Zahlen, Namen, Fakten besser behalten
Trainieren Sie Ihr Gedächtnis!
Tipp 3: Weg von Klischees
Wer sich Dinge merken will, muss sich von Standardannahmen und Klischees lösen und das Besondere suchen. Denn unser Gehirn neigt dazu, in Symbolen zu denken.
Kleiner Test: Zeichnen Sie auf die Schnelle ein Haus.
Die meisten Menschen bringen ein Quadrat mit einem Dreieck darüber zu Papier – selbst wenn kein Haus der Welt so aussieht. Das Symbol allerdings ist fest verankert.
Ein zweites Beispiel: Fast alle Bankräuber werden als etwa 1,80 Meter große Jeansträger beschrieben.
Wie Sie sich Namen und Gesichter merken:
Wer sich Menschen einprägen möchte, muss auf Kleinigkeiten achten. Besondere Verhaltensweisen, ein spezielles äußeres Merkmal wie eine Narbe.
Im zweiten Schritt bringen Sie Namen und Person zusammen. Fast jeder Name hat eine Bedeutung, die es Ihnen ermöglicht, sich eine Eselsbrücke zu bauen. Sehr typisch sind Berufsbezeichnungen wie Müller.
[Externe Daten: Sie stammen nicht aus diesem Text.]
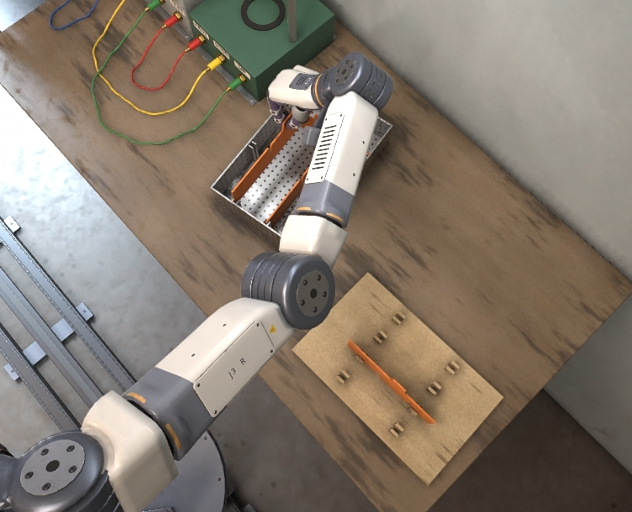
Bauen Sie Ihre Eselsbrücke in so dramatischen Bildern wie möglich.
Beispiel: Sie lernen einen Menschen namens Schrammseis kennen. Vielleicht entdecken Sie eine Narbe in seinem Gesicht? Stellen Sie sich vor, wie dieser Mensch beim Eislaufen so richtig zu Boden gekracht ist – und als Folge die beobachtete Narbe oder Schramme davongetragen hat. Ihr Gehirn wird dieses starke Bild behalten. Ihr Gegenüber muss davon nichts wissen.
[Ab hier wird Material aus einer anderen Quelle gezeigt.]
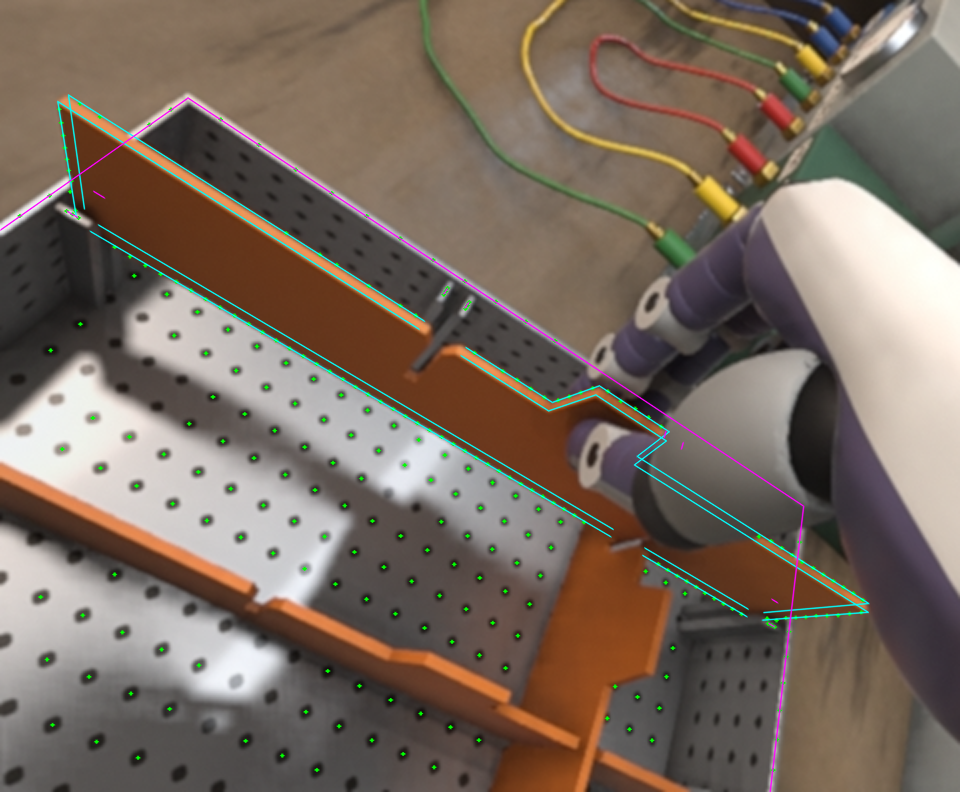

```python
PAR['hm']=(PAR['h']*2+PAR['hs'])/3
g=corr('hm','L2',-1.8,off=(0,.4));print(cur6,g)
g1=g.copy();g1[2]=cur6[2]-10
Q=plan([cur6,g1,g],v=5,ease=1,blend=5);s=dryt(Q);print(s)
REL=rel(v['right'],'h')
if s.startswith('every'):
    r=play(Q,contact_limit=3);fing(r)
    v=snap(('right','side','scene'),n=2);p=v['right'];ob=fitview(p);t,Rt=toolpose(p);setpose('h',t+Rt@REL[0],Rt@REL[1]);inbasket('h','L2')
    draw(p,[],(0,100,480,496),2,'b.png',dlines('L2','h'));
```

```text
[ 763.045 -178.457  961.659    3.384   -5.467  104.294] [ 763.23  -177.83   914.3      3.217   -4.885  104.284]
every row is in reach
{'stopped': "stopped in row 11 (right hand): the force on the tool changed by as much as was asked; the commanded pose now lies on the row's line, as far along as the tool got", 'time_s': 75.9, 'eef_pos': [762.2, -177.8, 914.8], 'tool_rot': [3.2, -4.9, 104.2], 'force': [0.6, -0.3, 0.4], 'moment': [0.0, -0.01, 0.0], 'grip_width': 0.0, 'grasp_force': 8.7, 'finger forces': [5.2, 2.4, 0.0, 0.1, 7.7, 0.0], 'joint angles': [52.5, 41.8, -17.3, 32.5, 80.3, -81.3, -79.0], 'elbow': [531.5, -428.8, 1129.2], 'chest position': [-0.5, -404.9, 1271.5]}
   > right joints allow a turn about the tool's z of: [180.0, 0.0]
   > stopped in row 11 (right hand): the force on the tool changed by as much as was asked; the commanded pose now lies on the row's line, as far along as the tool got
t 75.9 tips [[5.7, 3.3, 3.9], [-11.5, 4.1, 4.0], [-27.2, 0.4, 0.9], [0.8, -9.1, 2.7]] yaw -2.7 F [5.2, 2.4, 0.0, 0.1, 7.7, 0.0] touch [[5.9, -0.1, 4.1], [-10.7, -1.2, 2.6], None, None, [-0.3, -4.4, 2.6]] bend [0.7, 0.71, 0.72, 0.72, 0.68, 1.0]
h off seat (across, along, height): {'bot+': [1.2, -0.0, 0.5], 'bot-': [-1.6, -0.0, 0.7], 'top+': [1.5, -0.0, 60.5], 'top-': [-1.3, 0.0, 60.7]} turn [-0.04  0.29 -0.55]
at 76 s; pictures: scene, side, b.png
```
Wer in der Lage ist, sich Menschen so einzuprägen, kann gleich von zwei Vorteilen profitieren: Wir alle werden gerne mit Namen angeredet. Außerdem wird Aufmerksamkeit dieser Art mit Intelligenz gleichgesetzt und entsprechend honoriert.
"Selbst wenn Miss Marple als blitzgescheit gilt, hat eine gute Merkfähigkeit streng genommen nichts mit Intelligenz zu tun", sagt Bien.